Pessimismo, como se fosse alguma novidade...

Estou aqui em uma nova noite insone refletindo sobre a vacuidade dos meus últimos dias. Nada parece me satizfazer. Quando consigo o que quero, subtamente o que queria se desfaz, perde seu valor. Houve um tempo em que nutri a ilusão de que satisfazer algumas aspirações modestas bastaria, mas a coisa está ficando apertada. Nada compensa quando no fim das contas você está sozinho à noite escutando nada além dos próprios pensamentos.

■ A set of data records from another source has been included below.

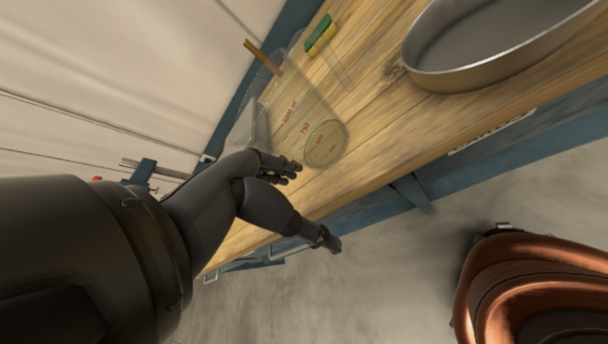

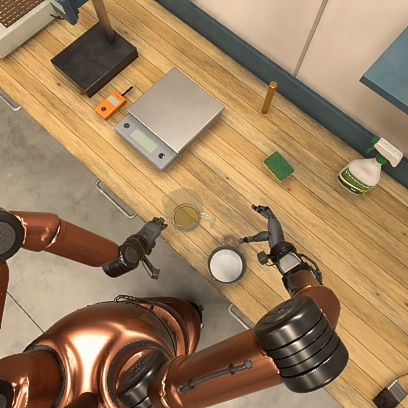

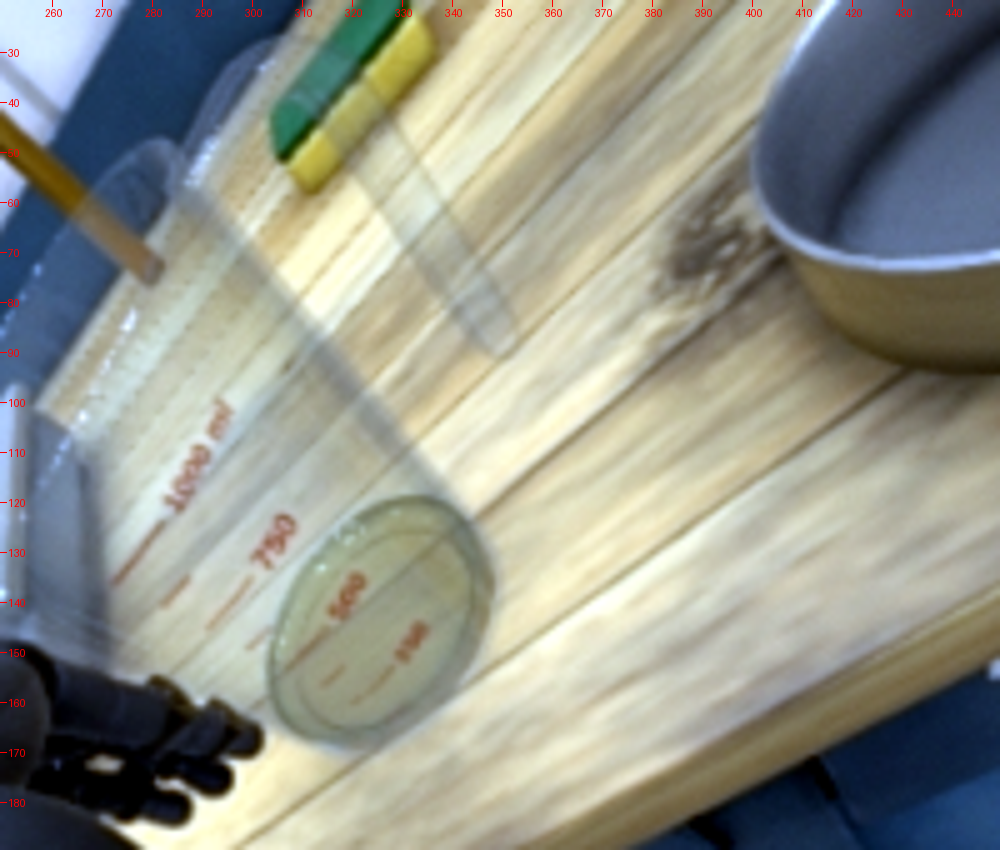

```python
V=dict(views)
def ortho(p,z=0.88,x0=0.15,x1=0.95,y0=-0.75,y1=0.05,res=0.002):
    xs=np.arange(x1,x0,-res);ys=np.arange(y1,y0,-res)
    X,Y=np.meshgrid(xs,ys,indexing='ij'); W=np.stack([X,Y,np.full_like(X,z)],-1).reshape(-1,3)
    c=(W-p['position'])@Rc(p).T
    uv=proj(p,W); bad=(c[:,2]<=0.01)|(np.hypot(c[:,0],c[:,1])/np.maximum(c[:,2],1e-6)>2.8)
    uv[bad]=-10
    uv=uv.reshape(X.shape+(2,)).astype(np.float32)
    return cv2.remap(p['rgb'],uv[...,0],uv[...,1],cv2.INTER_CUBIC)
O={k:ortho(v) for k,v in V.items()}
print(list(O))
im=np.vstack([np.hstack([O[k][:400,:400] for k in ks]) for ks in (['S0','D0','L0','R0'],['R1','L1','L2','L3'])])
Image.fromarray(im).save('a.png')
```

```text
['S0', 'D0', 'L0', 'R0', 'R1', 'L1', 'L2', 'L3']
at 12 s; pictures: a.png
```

Meus pensamentos, como se já não fosse claro, tem uma disposição diversa da minha costumeira fachada de alegria constante. O senso de realização pueril que tanto me animava já não está surtindo o efeito de antes. Minha irresponsabilidade, minha vontade de aproveitar esses dias de garoto novo, nada disso satisfaz. Como não sou dado a vícios acabo sempre nessa situação de não saber mais o que querer, o que procurar.

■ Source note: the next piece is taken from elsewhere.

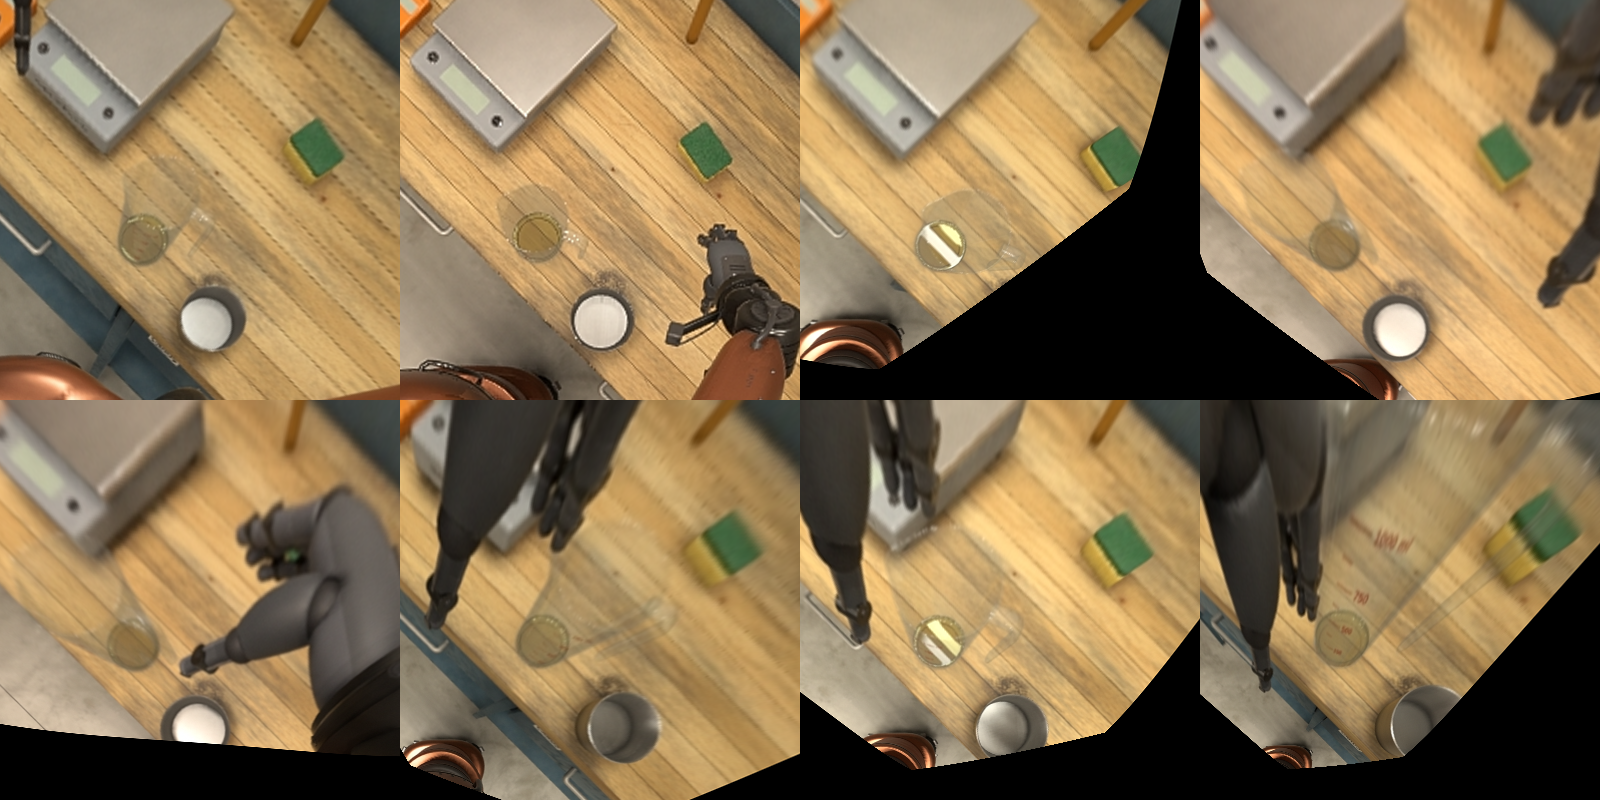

Meu consolo é que de vez em quando ainda posso rever os amigos. Eles dão um senso de que não estou só no mundo. Menos pelo apoio formal que dão e mais pelo fato de que parecem mais ou menos perdidos do que eu. Fora os loucos, esses não estão perdidos, estão simplesmente além de qualquer possibilidade de análise, excluídos de qulaquer observação racional.

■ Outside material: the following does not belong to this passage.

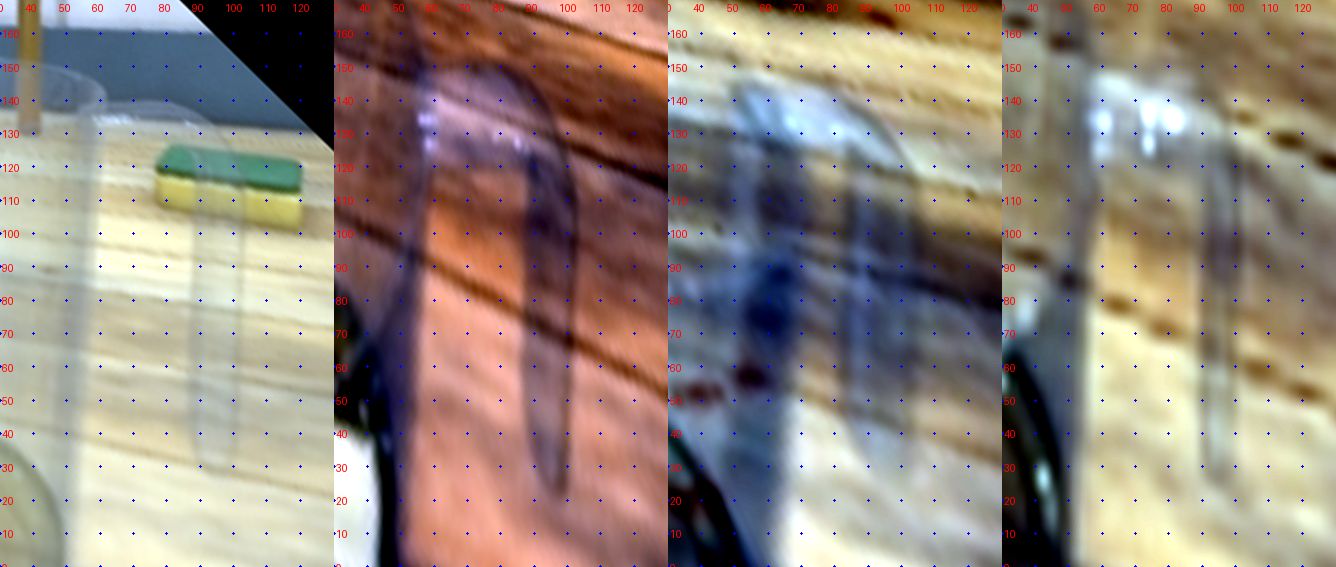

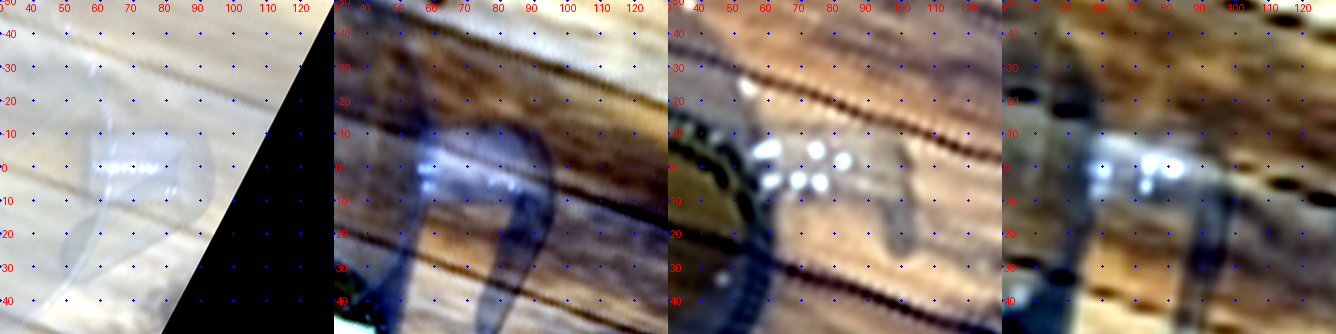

Os cães ladram e a caravana passa... Eu queria lembrar quem foi que escreveu isso. Parece que não há nada mais pertinente para definir o que sinto agora. O mundo segue o curso que sempre seguiu e eu estou aqui procurando sentido onde não há. Nada faz menos sentido do que aquilo que é grande demais pra compreender. Como o mundo. Minha cabeça não poderia estar mais sobrecarregada do que agora.

Era mais fácil qunado eu passava os dias sonhando acordado. Eu sabia bem que queria o que não ia ter e pronto. Quanto mais as coisas se tornam possíveis, quano mais real o mundo, menos eu me encaixo nele. Me sinto um adolescente de novo. Talvez eu nunca tenha deixado de ser um.

Minhas missões, minhas determinações, hoje à noite parecem estar todas vencidas. Eu as derrotei agora antes que me frusrtasse. Nada tão triste ou tão irremediável, provávelmente vei melhorar pela manhã, mas sempre considero importante, quando estou feliz, lembrar de quando não estava. É algo que te dá uma perspectiva interessante sobre as coisas. Pouca gente pensa assim hoje, essa minha geração vive meramente em busca do prazer imediato. Na verdade eu também sou um pouco assim, mas a diferença é que percebo, nesses raros momentos de lucidez, o quanto tal existência é espúria. Eu me recuso a parar de pensar, me sinto culpado por me meter a fazer o que pura e simplesmente quero. Fui criado para fazer o que devo. É mais ou menos como a diferença entre viver e aproveitar a vida, são coisas diferentes, viver é mais penoso. Ainda não inventaram atividade tão autêntica, pessoal, única quanto viver. Por isso vivo, penso, e, por pior que possa parecer, ainda sonho. Quero poder olhar de longe para a multidão, sabendo que no fundo, ainda que por razões que só eu conheça, não fui um medíocre conviva que veio para a festa mas que, no meio da festividade, parei e me perguntei exatamente qual era a ocasião celebrada. Meu medo é que a festa acabe e a resposta não me ocorra.

Só para constar, a metáfora da vida como festa está batida, eu sei, mas não me ocorreu nada criativo, hoje não é dia de querer fazer nada brilhante. Diante do que sinto, seria um despropósito.

P.S. Após publicar o post descobri que a frase: Os cães ladram e a caravana passa" ou, como vim a ver na tradução para o inglês:"Dogs bark, but the caravan goes on", é um provérbio turco aparentemente antigo. O deserto é um lugar bonito, muito embora não haja nada lá. Como dizia o herói do filme, "It is clean", esse tanto basta. Essa coisa das caravanas sempre me lembra Lawrence da Arábia, romântico que sou, pensando em tempos mais evocativos do que a realidade, mesmo naquele tempo, jamais foi. Bem, era o que me cumpria acrescentar.